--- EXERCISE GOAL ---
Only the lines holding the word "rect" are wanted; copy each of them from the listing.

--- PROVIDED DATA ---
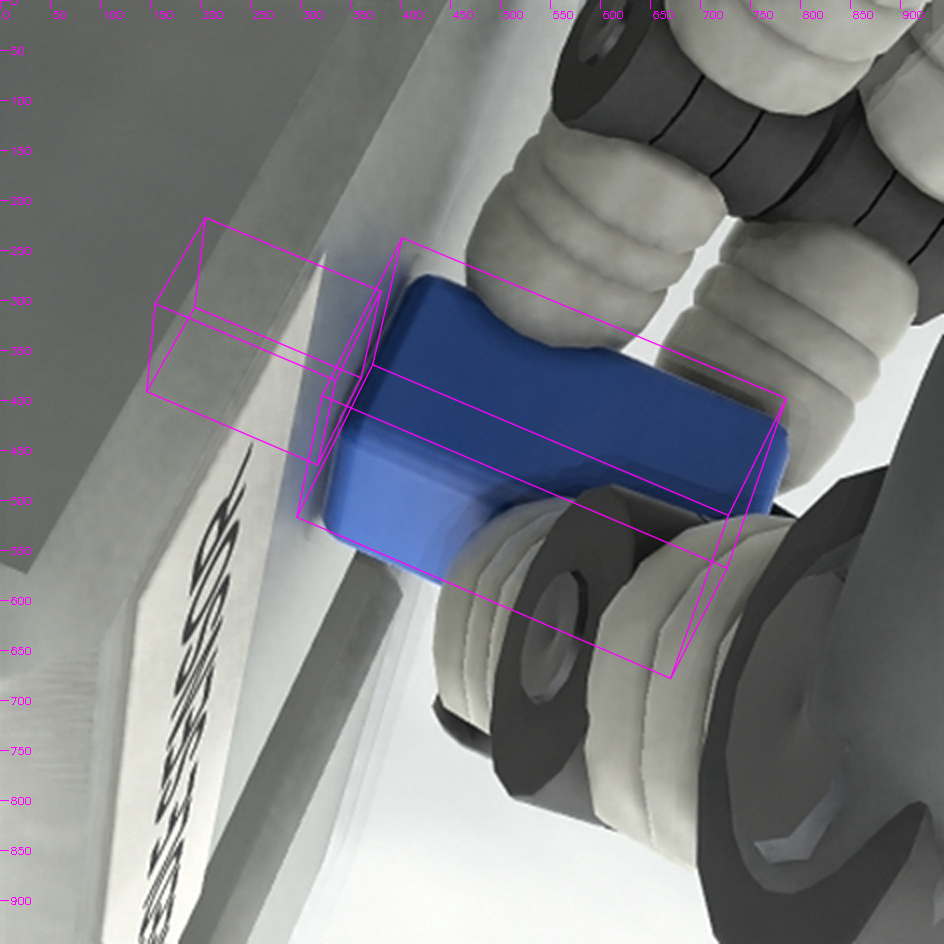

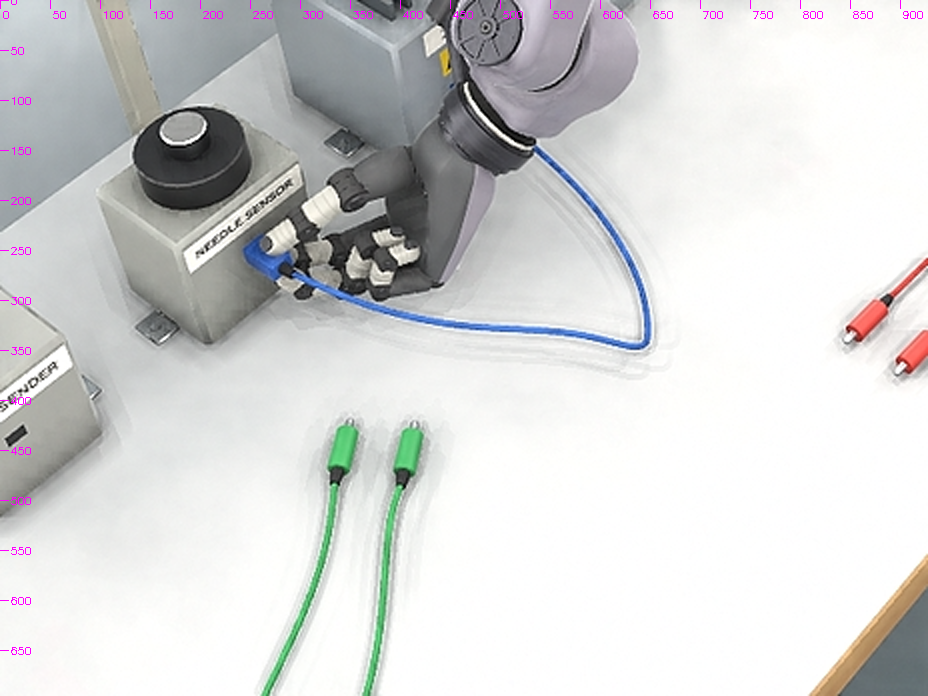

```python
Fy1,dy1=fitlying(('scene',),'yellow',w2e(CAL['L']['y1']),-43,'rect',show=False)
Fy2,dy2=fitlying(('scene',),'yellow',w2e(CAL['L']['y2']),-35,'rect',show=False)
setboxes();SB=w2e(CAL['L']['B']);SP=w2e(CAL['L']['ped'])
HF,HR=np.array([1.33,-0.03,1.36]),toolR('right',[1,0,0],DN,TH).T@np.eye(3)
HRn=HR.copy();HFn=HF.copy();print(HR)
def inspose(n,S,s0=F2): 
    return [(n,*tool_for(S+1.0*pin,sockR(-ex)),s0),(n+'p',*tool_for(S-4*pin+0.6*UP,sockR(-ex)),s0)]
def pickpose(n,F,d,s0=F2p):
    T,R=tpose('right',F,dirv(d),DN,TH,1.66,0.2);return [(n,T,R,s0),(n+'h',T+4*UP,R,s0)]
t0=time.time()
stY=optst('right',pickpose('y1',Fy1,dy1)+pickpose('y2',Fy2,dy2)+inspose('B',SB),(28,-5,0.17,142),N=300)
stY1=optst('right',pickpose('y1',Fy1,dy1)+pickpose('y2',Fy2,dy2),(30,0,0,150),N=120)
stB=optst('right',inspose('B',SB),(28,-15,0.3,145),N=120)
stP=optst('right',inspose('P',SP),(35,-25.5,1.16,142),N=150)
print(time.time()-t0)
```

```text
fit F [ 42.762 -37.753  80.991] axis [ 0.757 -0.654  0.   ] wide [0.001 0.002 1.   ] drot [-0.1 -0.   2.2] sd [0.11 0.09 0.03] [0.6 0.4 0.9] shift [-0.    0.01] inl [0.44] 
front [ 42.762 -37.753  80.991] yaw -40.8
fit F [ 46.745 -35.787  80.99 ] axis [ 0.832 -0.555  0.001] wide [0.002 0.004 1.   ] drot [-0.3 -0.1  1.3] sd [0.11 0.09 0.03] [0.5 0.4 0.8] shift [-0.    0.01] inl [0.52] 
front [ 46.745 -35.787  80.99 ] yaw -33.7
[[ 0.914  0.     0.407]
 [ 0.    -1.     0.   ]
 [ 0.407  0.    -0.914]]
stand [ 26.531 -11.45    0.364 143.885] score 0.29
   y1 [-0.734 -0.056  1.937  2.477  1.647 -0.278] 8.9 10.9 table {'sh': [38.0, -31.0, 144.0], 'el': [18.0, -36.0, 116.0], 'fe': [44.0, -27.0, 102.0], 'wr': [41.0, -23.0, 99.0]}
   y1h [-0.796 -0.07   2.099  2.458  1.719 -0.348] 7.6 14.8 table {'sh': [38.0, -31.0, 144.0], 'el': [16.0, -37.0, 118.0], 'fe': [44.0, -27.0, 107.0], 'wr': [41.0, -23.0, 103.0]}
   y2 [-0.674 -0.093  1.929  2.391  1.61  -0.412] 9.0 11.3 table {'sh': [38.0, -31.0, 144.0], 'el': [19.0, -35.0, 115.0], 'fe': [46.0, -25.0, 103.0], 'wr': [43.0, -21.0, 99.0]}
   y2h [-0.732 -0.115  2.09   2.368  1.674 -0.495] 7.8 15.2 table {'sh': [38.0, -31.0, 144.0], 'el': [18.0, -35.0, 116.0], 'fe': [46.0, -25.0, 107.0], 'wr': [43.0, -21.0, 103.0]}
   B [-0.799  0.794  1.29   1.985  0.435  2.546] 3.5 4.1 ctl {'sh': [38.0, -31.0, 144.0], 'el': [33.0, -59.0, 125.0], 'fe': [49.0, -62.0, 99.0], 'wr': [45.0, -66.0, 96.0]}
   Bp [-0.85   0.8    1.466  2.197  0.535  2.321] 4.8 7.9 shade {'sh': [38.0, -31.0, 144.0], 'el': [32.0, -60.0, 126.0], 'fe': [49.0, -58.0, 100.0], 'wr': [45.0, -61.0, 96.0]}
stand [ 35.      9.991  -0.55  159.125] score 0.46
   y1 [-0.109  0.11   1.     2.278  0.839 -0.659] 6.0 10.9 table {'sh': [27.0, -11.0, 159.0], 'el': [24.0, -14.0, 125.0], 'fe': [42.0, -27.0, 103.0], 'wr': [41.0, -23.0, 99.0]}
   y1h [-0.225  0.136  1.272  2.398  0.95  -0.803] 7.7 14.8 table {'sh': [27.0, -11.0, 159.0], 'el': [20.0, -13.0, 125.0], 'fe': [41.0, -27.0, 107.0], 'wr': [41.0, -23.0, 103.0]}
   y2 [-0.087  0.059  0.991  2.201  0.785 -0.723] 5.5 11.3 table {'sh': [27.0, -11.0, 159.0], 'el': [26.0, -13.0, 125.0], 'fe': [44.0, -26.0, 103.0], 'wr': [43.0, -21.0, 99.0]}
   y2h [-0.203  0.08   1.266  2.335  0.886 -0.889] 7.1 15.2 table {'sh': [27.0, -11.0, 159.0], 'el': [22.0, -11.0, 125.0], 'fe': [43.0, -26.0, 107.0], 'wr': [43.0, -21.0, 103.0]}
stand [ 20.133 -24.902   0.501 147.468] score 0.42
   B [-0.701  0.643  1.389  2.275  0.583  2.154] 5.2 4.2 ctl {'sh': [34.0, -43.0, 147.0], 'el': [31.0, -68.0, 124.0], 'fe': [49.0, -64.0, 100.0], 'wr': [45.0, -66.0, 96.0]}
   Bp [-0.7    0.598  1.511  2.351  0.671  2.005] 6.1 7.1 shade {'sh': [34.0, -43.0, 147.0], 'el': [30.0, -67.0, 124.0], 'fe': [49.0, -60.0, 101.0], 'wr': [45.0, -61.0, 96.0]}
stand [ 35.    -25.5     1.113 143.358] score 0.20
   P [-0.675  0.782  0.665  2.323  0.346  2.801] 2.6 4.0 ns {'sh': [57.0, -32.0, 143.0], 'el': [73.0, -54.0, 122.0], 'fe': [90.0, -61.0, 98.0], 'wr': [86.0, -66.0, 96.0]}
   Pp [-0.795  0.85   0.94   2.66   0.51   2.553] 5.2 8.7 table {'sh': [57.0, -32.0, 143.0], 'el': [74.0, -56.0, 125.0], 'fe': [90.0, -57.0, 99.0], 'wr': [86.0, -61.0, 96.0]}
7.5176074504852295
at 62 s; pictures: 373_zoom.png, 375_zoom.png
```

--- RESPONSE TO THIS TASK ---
Fy1,dy1=fitlying(('scene',),'yellow',w2e(CAL['L']['y1']),-43,'rect',show=False)
Fy2,dy2=fitlying(('scene',),'yellow',w2e(CAL['L']['y2']),-35,'rect',show=False)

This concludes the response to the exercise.